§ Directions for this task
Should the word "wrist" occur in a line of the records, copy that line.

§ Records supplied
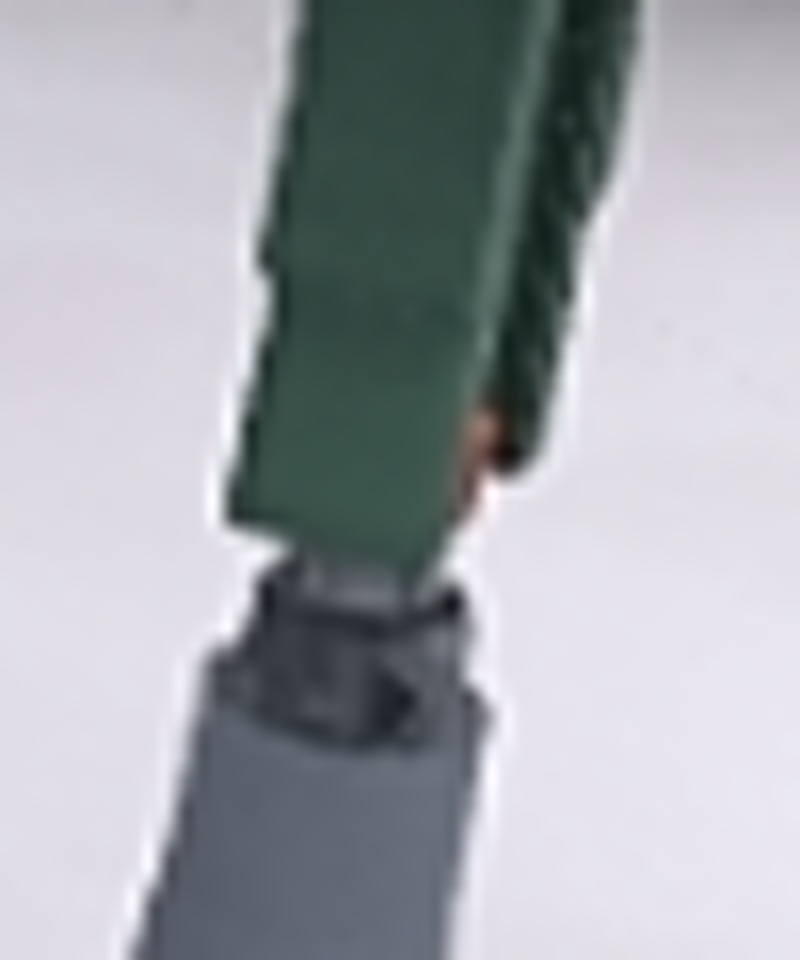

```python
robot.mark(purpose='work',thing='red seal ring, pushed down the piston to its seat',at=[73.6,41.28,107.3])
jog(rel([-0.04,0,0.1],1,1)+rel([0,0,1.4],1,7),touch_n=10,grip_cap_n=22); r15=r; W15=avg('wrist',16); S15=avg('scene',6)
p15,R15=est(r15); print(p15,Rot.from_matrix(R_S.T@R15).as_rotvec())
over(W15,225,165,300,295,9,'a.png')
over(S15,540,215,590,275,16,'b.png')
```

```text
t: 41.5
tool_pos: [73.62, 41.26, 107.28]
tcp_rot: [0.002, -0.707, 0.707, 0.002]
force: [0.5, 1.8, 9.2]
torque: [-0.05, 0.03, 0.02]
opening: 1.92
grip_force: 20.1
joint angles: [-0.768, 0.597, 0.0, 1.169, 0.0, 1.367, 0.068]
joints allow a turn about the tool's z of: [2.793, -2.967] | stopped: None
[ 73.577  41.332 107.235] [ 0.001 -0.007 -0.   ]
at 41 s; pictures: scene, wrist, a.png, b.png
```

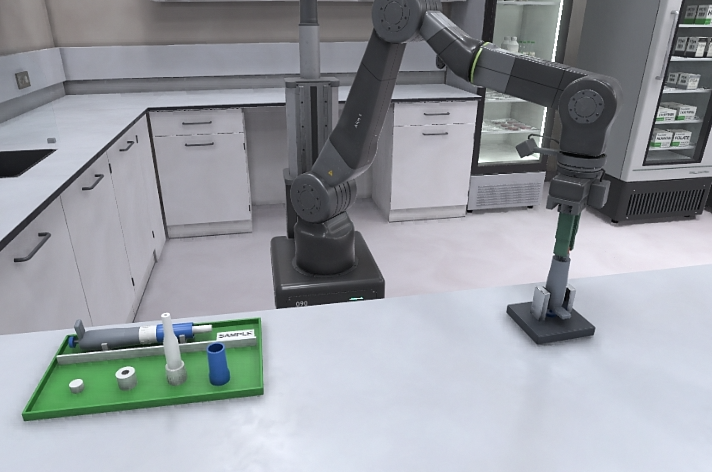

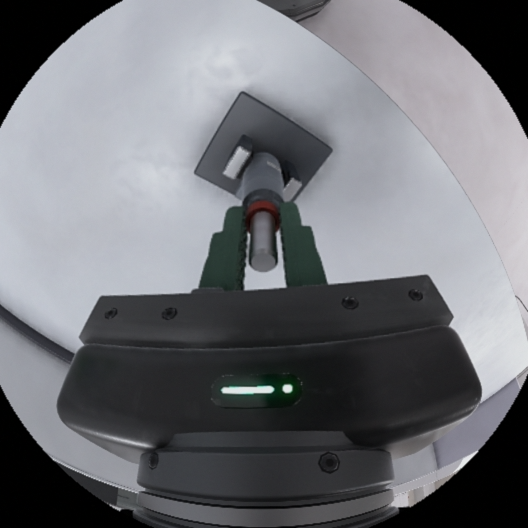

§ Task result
jog(rel([-0.04,0,0.1],1,1)+rel([0,0,1.4],1,7),touch_n=10,grip_cap_n=22); r15=r; W15=avg('wrist',16); S15=avg('scene',6)
at 41 s; pictures: scene, wrist, a.png, b.png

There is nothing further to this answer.